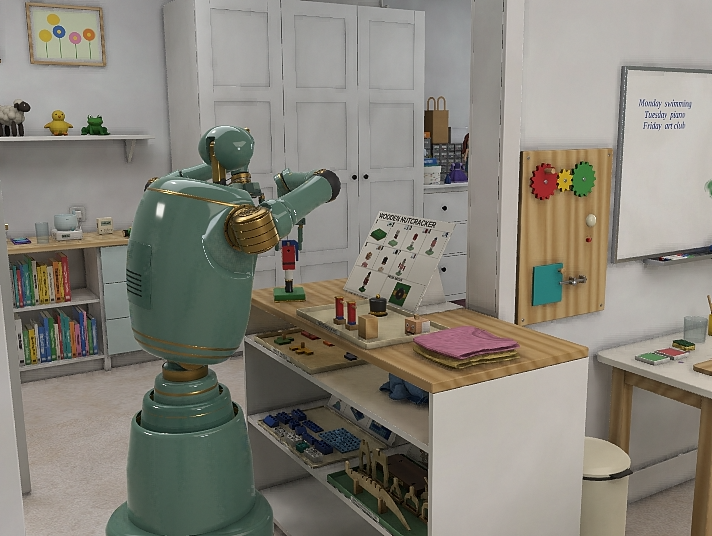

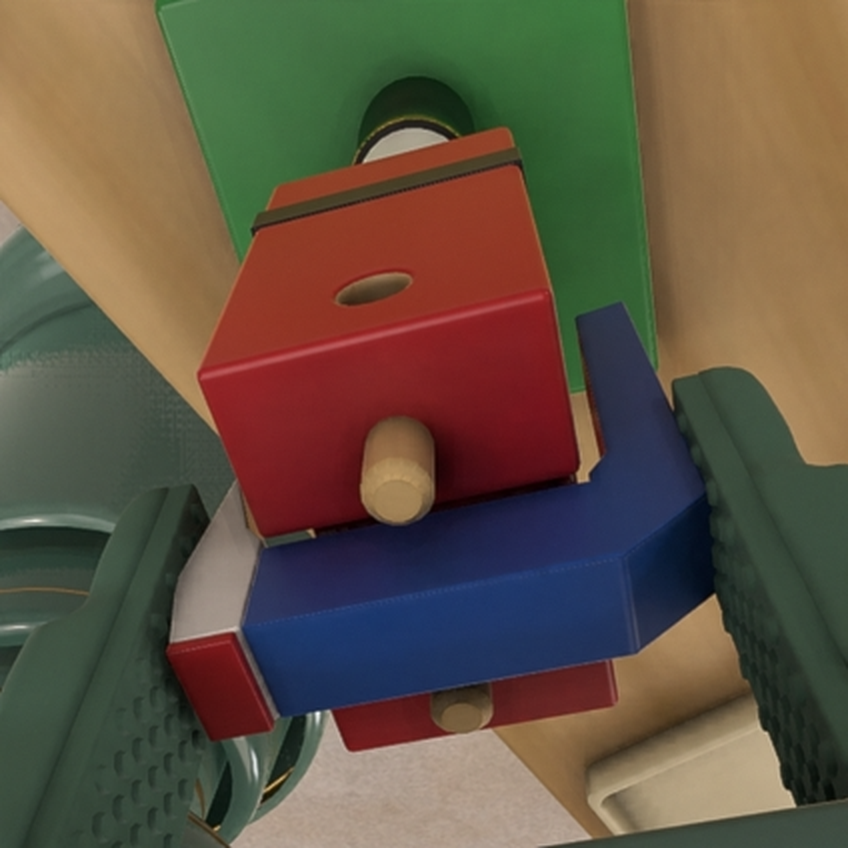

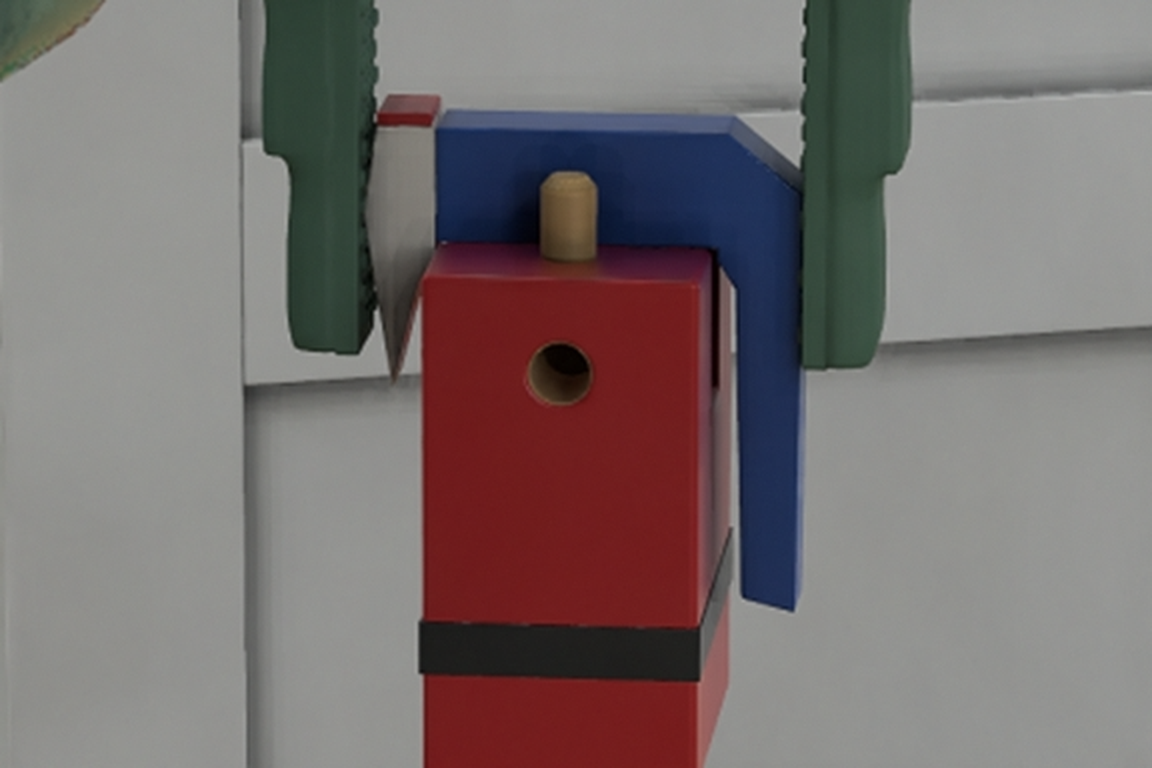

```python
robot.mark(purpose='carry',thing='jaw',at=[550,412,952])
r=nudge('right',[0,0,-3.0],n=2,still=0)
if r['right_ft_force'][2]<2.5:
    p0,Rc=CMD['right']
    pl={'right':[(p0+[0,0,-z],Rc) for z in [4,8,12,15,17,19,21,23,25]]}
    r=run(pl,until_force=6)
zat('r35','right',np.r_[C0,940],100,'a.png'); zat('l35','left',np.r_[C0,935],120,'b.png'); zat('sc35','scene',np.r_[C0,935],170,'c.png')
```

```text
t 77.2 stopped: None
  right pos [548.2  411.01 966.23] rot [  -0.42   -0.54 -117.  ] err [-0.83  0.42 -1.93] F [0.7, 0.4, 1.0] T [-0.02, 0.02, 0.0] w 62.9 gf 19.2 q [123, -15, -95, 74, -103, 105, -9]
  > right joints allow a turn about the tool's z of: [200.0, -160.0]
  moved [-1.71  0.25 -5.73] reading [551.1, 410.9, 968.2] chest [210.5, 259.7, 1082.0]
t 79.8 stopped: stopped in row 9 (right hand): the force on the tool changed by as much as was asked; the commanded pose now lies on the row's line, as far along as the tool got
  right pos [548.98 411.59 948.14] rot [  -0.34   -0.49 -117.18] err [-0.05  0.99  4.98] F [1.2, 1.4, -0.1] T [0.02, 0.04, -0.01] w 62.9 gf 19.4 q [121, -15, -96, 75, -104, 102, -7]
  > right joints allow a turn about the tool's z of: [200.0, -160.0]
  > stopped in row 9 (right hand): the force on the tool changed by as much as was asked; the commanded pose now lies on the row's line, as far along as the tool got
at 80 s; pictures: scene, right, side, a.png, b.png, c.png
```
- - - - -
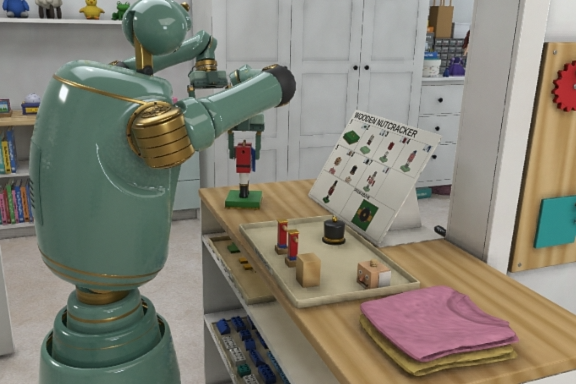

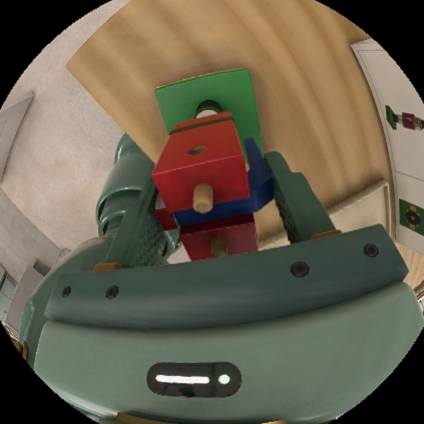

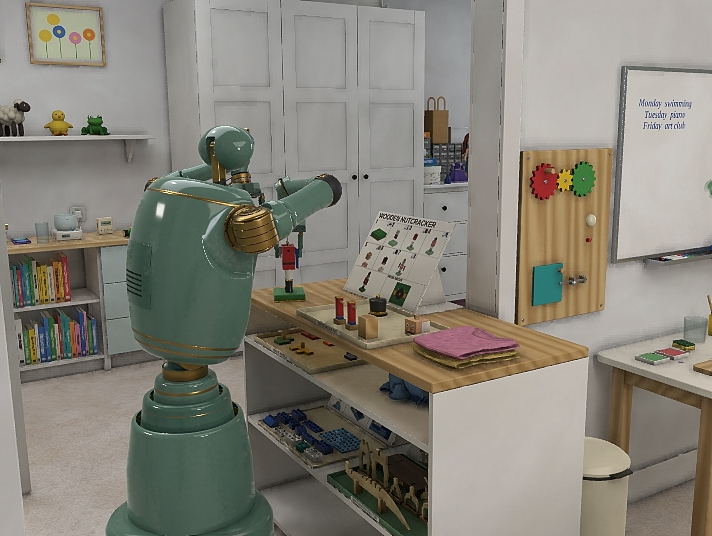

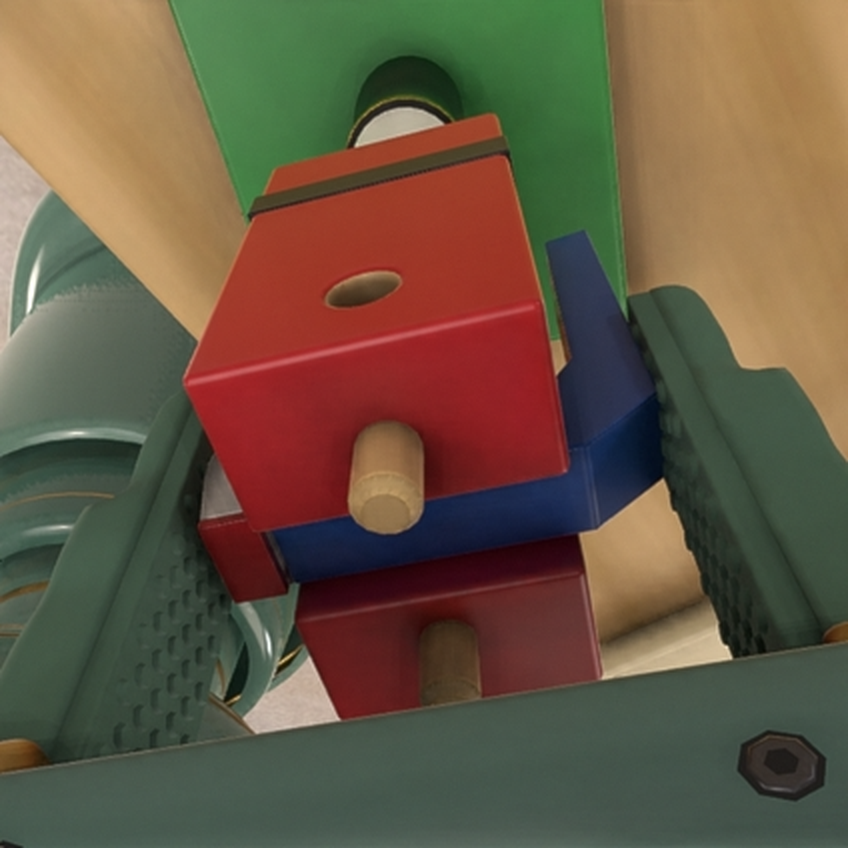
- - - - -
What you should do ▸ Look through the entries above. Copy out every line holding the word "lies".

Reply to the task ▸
t 79.8 stopped: stopped in row 9 (right hand): the force on the tool changed by as much as was asked; the commanded pose now lies on the row's line, as far along as the tool got
  > stopped in row 9 (right hand): the force on the tool changed by as much as was asked; the commanded pose now lies on the row's line, as far along as the tool got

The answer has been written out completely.